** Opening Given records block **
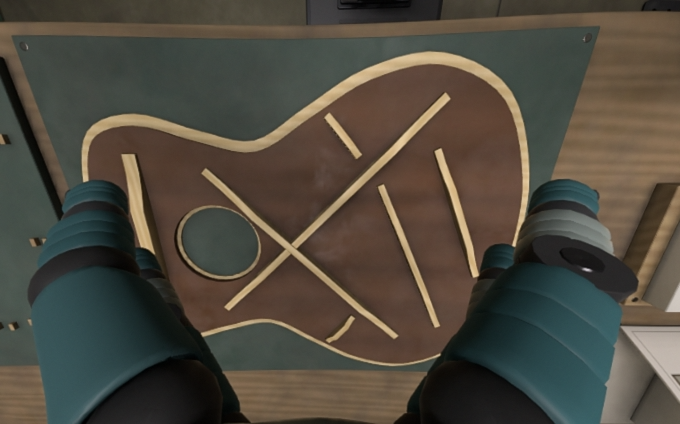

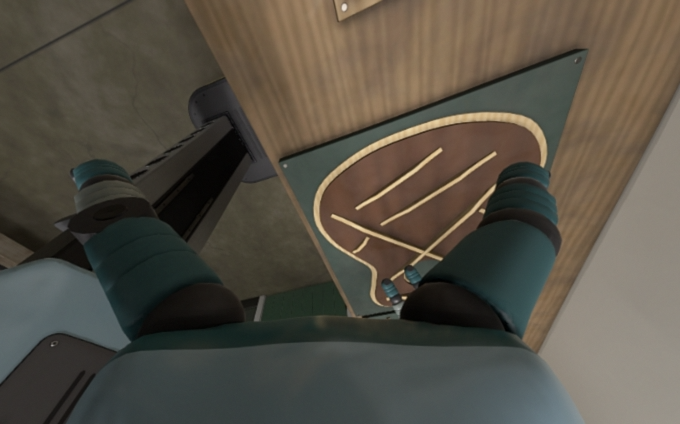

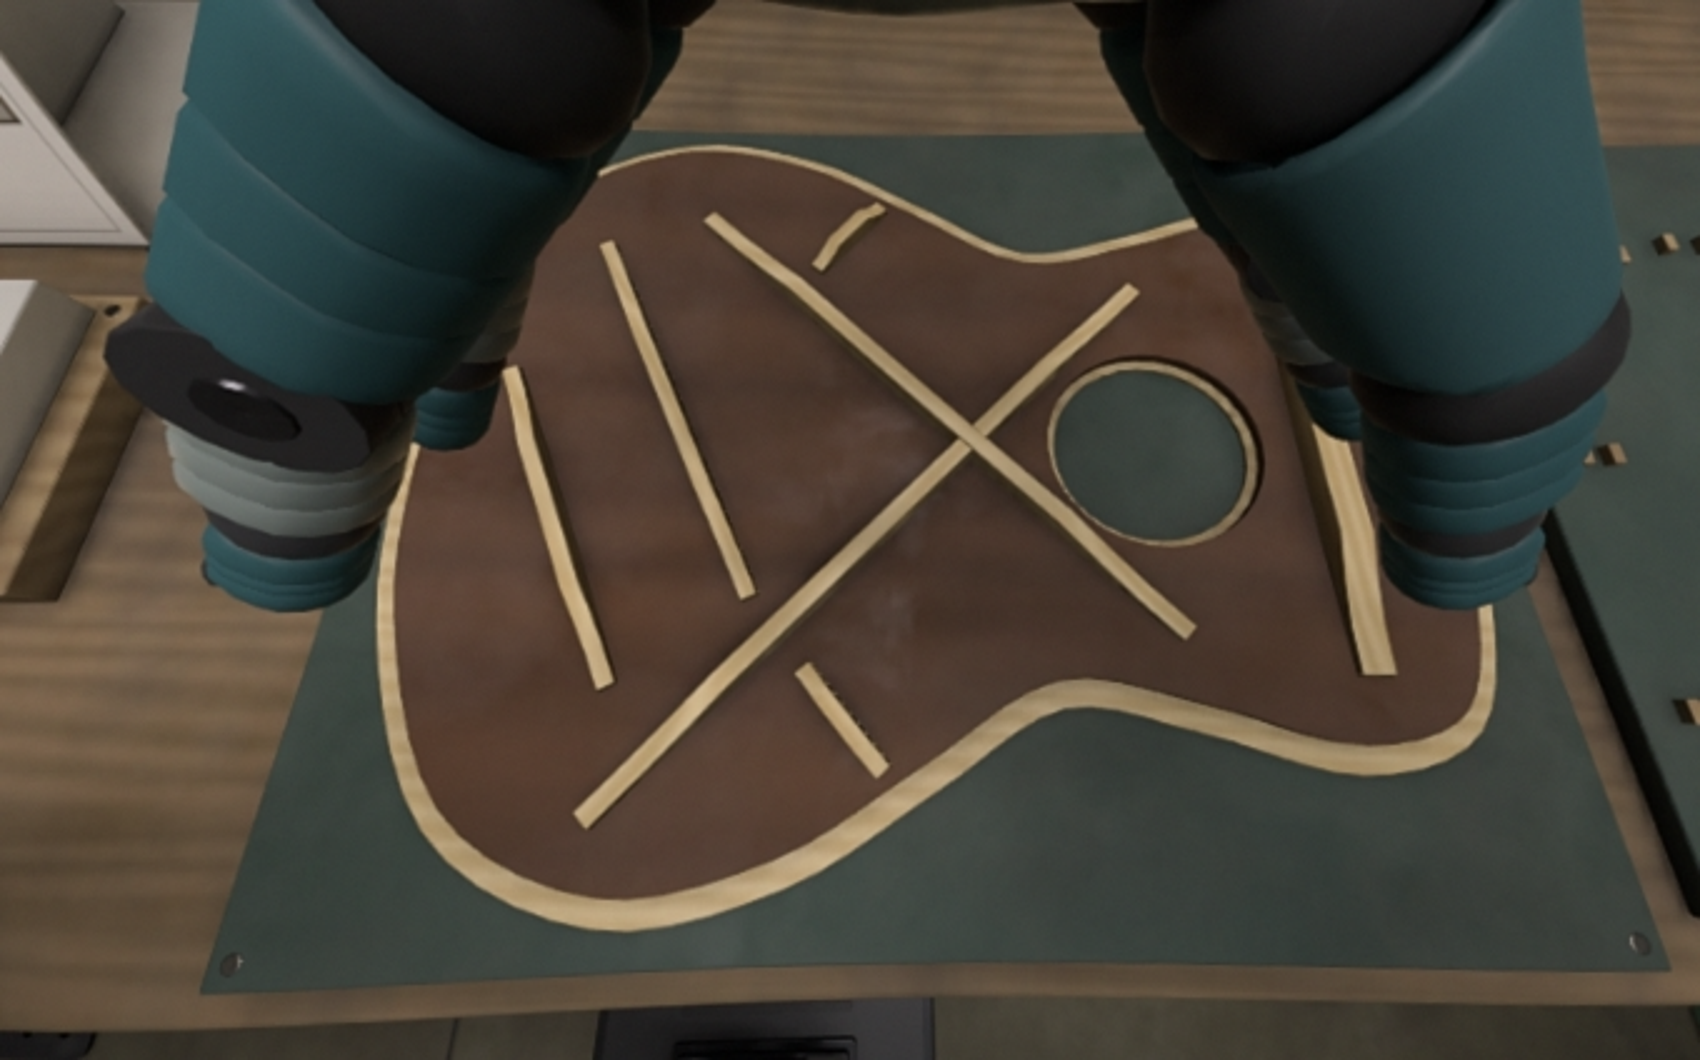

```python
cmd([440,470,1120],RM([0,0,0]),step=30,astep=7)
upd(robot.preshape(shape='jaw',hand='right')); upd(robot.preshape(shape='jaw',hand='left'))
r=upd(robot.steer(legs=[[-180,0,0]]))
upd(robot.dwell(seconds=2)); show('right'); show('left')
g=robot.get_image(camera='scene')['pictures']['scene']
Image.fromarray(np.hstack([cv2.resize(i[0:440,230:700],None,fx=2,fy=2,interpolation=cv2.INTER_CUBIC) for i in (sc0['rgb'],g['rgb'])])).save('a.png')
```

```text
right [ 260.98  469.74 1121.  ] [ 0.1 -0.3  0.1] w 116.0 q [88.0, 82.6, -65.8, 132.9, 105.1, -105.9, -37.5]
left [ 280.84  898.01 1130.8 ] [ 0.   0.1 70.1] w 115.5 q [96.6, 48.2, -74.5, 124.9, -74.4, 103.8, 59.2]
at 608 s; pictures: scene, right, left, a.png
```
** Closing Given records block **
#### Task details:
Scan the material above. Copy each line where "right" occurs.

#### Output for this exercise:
upd(robot.preshape(shape='jaw',hand='right')); upd(robot.preshape(shape='jaw',hand='left'))
upd(robot.dwell(seconds=2)); show('right'); show('left')
right [ 260.98  469.74 1121.  ] [ 0.1 -0.3  0.1] w 116.0 q [88.0, 82.6, -65.8, 132.9, 105.1, -105.9, -37.5]
at 608 s; pictures: scene, right, left, a.png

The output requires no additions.